Tromboncino is my new favourite vegetable. I got my seed from Diggers and I think they will displace zucchini in my garden. They grow like a very rampant cucumber, and by using lots of vertical space they conserve my precious intensively fenced ground space.
In my enthusiasm this year, I planted a couple of vines each planting break from late winter on. I now have one or two vines in each bed, growing up the south side fence, and I’ve got to the point where the neighbours and the chooks are just about over tromboncino and I don’t dare go away for the weekend for fear of them taking over the whole garden. Luckily I have a good repertoire of zucchini recipes, that all seem to work well with tromboncino.
I am going to try to see how long they will keep growing through winter. I have one vine that is now almost a year old – survived right through last winter. It is not bearing well enough any more to justify it’s spot, and last winter was very mild, but still, it’s impressive.

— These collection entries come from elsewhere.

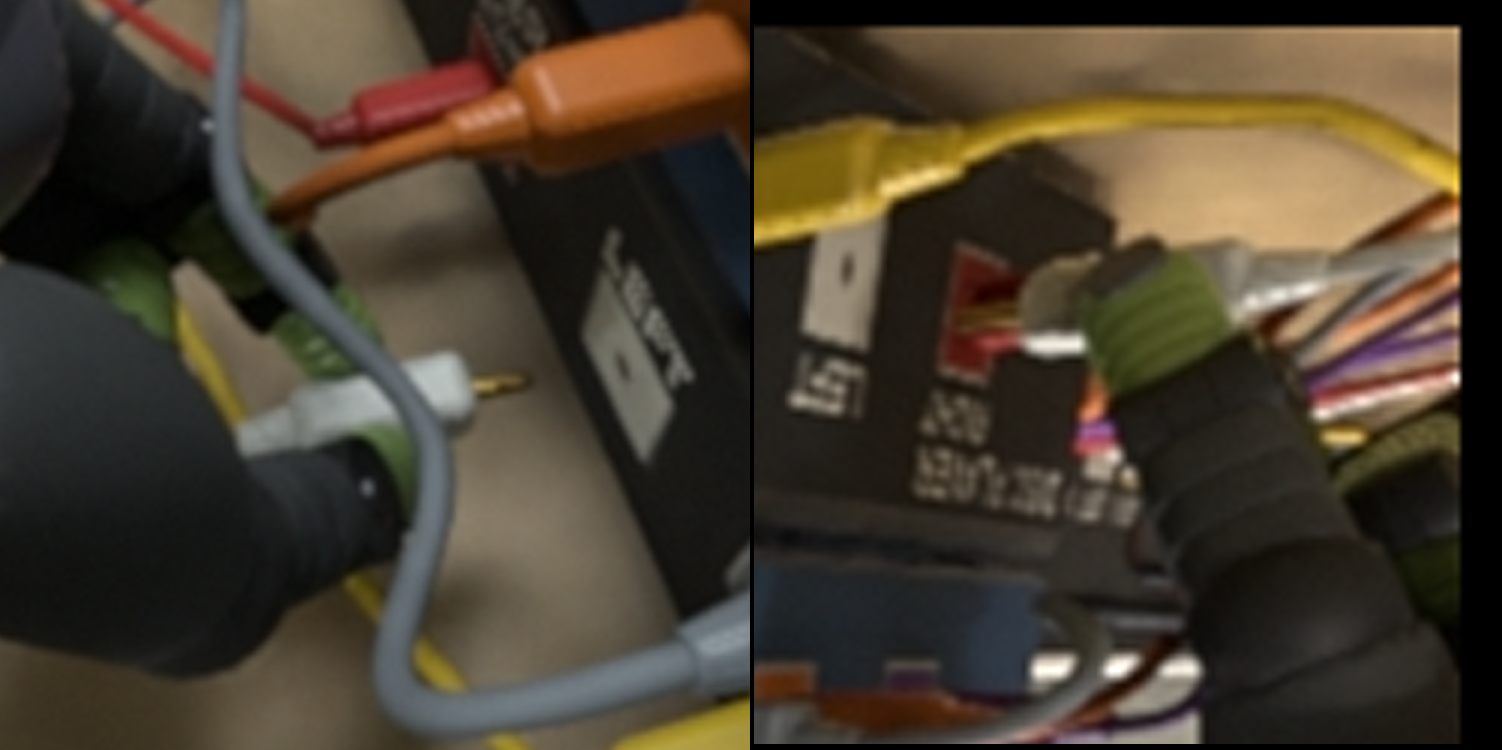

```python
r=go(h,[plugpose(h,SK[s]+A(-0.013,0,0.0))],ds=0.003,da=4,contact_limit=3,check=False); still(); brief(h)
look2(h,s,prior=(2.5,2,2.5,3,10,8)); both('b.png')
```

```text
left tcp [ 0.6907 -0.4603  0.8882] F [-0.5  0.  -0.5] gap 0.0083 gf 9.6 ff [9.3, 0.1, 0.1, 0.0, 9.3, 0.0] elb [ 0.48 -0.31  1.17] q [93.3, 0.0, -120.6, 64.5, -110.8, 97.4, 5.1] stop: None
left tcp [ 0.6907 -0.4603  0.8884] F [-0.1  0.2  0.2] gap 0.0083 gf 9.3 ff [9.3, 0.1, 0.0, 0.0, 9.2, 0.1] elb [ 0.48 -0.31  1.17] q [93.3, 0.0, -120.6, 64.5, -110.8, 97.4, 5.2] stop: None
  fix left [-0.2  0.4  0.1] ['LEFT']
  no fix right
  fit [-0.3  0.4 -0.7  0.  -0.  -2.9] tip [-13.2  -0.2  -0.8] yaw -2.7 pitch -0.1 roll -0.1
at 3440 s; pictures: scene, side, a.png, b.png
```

I have let a couple of the fruit grow out to save seed. This is my first attempt at saving seed from them, so it’s experimental, but I figure they probably go much like pumpkin or cucumber. I have been picking the fruit at this size – about 30 to 50 cm – for eating, so it has been interesting watching these ones growing, and growing, and growing.
The bulb at the bottom has the seeds in it, a bit like a butternut pumpkin. I’ve washed and dried them, and I shall test a couple for germination this month, though I suspect like the rest of their family they are really a hot weather crop. We have been eating all the neck part like a pumpkin. It’s not the best pumpkin ever – a bit bland and watery, like a gramma – but it works fine in soups and stews, diced and steamed as a side dish, or in muffins and scones.
If the zombocalypse hits, I think we’ll be living on tromboncino, Jerusalem artichokes, and bush turkeys.